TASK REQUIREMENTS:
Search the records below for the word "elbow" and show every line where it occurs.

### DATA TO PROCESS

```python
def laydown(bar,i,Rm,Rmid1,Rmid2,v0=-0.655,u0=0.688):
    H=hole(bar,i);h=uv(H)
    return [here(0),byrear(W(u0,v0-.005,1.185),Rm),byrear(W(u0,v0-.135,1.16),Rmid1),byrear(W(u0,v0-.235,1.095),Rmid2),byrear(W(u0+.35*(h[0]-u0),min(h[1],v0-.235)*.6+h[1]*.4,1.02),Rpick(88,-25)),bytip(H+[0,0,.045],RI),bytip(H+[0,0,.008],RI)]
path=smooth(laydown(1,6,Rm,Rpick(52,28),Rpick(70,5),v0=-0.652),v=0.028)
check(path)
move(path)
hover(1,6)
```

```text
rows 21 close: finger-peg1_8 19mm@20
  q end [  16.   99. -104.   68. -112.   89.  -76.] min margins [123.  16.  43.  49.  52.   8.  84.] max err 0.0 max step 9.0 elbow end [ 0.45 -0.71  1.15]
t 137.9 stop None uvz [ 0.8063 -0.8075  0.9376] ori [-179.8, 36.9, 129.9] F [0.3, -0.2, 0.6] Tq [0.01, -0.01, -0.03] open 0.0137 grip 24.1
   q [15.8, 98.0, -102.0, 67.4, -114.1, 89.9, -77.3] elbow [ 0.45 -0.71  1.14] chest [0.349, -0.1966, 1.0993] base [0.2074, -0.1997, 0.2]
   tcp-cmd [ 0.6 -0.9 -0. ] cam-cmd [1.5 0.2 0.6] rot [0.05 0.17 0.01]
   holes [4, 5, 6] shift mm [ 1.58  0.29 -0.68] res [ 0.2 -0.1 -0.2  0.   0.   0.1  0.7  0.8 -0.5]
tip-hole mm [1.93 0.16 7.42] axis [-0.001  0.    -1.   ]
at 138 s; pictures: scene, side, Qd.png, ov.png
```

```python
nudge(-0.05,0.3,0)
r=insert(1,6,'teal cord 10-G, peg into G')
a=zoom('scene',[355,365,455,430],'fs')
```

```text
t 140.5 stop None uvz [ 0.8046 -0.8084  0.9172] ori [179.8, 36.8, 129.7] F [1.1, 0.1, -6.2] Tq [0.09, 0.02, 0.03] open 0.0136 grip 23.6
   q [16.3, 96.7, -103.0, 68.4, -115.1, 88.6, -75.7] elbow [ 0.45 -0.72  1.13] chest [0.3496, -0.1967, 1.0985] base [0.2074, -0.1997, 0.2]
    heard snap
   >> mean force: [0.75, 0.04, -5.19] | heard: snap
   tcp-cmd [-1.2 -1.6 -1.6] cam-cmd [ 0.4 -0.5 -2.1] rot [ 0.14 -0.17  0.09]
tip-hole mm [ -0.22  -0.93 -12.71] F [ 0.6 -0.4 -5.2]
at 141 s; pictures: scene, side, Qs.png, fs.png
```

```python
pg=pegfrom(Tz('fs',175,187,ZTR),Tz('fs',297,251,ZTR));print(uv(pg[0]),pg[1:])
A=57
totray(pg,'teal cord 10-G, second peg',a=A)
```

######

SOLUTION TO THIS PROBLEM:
  q end [  16.   99. -104.   68. -112.   89.  -76.] min margins [123.  16.  43.  49.  52.   8.  84.] max err 0.0 max step 9.0 elbow end [ 0.45 -0.71  1.15]
   q [15.8, 98.0, -102.0, 67.4, -114.1, 89.9, -77.3] elbow [ 0.45 -0.71  1.14] chest [0.349, -0.1966, 1.0993] base [0.2074, -0.1997, 0.2]
   q [16.3, 96.7, -103.0, 68.4, -115.1, 88.6, -75.7] elbow [ 0.45 -0.72  1.13] chest [0.3496, -0.1967, 1.0985] base [0.2074, -0.1997, 0.2]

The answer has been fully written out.